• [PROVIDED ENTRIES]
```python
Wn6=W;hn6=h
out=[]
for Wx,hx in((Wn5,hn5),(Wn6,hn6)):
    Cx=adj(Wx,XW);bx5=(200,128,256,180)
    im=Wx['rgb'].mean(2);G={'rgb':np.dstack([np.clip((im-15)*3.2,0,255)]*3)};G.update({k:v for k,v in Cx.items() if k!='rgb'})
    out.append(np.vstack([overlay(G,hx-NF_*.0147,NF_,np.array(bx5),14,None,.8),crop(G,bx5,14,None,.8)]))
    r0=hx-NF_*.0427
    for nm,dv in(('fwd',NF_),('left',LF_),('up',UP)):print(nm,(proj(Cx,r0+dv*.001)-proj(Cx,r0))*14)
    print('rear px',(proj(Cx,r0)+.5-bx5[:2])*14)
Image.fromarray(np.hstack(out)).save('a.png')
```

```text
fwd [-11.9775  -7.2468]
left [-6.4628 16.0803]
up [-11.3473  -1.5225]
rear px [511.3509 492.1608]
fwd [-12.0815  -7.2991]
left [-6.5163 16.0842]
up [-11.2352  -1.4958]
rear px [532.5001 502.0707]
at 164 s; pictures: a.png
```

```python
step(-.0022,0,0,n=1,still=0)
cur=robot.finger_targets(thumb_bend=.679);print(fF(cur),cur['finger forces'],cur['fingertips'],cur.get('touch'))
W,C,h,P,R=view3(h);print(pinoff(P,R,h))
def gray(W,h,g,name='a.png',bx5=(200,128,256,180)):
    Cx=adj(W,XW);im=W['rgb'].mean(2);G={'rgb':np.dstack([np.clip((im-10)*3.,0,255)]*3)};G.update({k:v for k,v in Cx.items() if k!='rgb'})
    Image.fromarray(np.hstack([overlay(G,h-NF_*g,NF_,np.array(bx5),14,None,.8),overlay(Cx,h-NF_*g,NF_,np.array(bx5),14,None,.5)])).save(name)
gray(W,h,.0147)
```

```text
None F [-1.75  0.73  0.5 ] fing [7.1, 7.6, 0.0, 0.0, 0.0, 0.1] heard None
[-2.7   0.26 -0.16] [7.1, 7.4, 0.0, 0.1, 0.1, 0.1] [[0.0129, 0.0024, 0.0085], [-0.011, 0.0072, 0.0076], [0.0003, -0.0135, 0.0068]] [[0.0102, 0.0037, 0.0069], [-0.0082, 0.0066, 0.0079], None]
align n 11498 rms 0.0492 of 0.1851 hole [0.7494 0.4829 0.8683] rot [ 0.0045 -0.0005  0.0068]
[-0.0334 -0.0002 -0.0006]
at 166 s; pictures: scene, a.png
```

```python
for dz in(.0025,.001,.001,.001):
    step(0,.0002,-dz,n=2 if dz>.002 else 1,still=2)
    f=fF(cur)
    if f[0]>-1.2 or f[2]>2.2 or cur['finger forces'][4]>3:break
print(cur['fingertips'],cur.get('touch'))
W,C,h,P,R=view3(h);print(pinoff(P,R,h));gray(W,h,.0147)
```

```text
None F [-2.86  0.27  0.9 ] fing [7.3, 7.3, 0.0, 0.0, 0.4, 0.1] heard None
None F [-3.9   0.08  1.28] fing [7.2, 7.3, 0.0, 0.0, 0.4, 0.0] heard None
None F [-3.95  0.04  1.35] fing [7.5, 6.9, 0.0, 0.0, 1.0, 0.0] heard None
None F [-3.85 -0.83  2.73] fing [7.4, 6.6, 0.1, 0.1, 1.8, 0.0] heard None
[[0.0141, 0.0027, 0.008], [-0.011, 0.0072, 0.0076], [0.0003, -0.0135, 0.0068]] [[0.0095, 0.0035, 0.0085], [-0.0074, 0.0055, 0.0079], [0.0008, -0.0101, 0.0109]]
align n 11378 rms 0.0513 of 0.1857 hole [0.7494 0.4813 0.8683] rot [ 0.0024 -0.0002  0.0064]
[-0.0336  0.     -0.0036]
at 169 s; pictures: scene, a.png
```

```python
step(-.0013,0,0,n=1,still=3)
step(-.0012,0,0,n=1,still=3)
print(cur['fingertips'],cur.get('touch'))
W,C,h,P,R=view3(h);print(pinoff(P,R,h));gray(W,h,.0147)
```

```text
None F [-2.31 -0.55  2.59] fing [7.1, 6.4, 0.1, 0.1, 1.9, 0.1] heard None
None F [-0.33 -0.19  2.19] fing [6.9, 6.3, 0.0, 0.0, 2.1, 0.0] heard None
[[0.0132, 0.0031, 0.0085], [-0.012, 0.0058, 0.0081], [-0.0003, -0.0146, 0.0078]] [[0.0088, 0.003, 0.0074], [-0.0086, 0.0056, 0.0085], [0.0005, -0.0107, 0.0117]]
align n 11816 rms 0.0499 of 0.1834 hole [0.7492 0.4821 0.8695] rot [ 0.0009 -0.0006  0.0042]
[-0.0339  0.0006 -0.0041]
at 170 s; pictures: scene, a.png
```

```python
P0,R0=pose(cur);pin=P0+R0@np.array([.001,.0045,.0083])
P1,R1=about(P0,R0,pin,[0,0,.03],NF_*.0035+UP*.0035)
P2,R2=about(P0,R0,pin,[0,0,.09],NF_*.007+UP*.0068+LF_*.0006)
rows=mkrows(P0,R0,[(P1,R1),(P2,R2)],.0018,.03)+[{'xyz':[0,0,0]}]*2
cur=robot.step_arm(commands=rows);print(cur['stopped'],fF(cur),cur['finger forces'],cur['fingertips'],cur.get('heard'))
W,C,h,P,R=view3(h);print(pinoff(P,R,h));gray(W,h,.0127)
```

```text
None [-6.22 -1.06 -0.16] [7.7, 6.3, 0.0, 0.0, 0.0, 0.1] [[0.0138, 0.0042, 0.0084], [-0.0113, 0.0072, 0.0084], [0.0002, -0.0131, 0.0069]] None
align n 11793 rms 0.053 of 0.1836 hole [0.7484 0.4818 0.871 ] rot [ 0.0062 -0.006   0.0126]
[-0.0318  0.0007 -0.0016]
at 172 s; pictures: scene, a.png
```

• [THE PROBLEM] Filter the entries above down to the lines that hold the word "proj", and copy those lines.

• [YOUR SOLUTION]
    for nm,dv in(('fwd',NF_),('left',LF_),('up',UP)):print(nm,(proj(Cx,r0+dv*.001)-proj(Cx,r0))*14)
    print('rear px',(proj(Cx,r0)+.5-bx5[:2])*14)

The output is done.